Companies with more than 100 employees will now be mandated to require coronavirus vaccinations for their workers or do regular testing by Jan. 4 under the terms of a new federal rule released by the Biden administration.
The hotly anticipated rule, which is being implemented on an emergency basis by the Department of Labor, is one of the White House’s most strenuous attempts to increase vaccination rates across the country.
The policy is already being contested by a number of Republicans and Texas Attorney General Ken Paxton said on Twitter he planned to sue the federal government to block the policy, calling it an ‘’illegal, unconstitutional regulation.’’
The new policy would require weekly testing and mandatory face-masking for workers who choose not to get vaccinated. It also specifies that employers must provide paid time off for workers to get vaccinated or recover from any side effects. But companies are able to require un-vaccinated employees to foot the bill for tests.
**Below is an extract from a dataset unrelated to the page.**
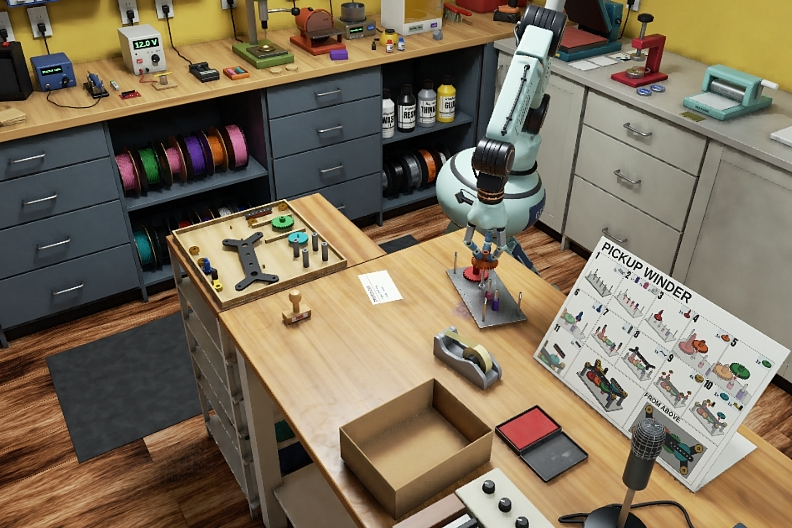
‘’Low-wage, hourly, and frontline workers have been particularly hard hit by the pandemic,’’ said Representative Robert C. Scott, the Virginia Democrat who chairs the House Committee on Education and Labor and has pushed for the Department of Labor to act more aggressively on workplace safety throughout the pandemic. ‘’Workplace vaccination policies will save lives, protect our economic recovery, and help us finally get things back to normal.’’
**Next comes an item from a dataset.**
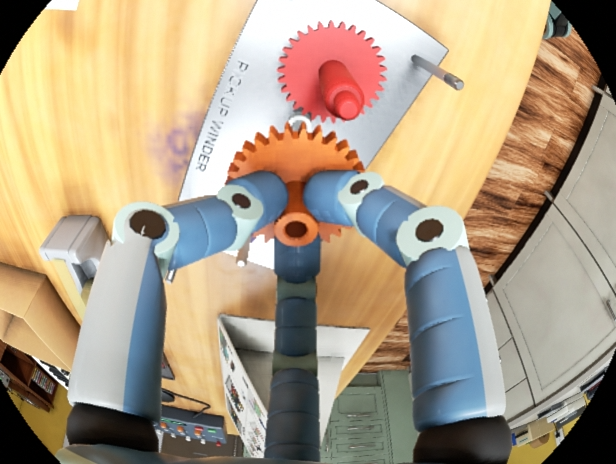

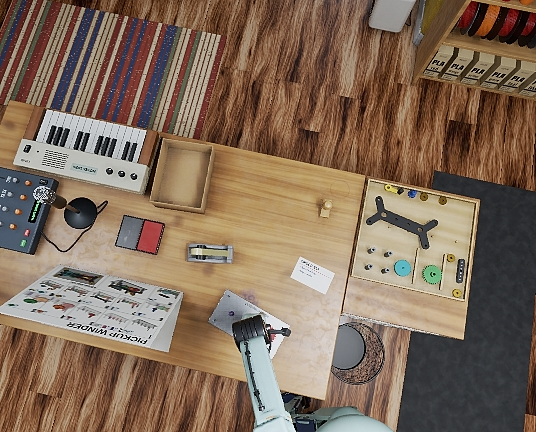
So far, 222 million Americans have received at least one dose of the vaccine, but the numbers vary widely in different parts of the country. During a surge of the virus’s delta variant in the late summer, White House officials escalated efforts to vaccinate more Americans, leading to the new emergency rule.
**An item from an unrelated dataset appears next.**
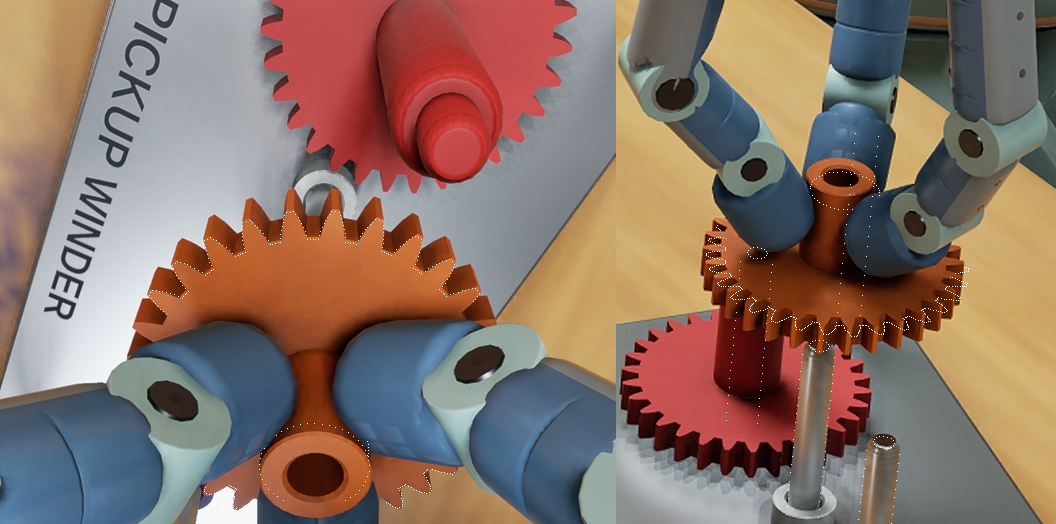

Coronavirus vaccines have proved successful at preventing infection and have in many cases minimized the symptoms of those who do become sick, offering what public health experts say is the best chance to lead the country out of the pandemic.
But many Republicans have asserted that having the federal government become involved in vaccine rules amounts to an unfair government edict. A number of GOP governors and attorneys general have promised to challenge the policy in court.
‘’I don’t think they properly weighed all the risks and benefits of doing this, and are using a shotgun approach and not a scalpel when infections are dropping and vaccinations are already continuing to rise,’’ said Roger Severino, a former Trump administration official and fellow at the socially conservative Ethics and Public Policy Center. ‘’All the indicators are that the grave danger has passed, to the extent that it even existed in the workplace.’’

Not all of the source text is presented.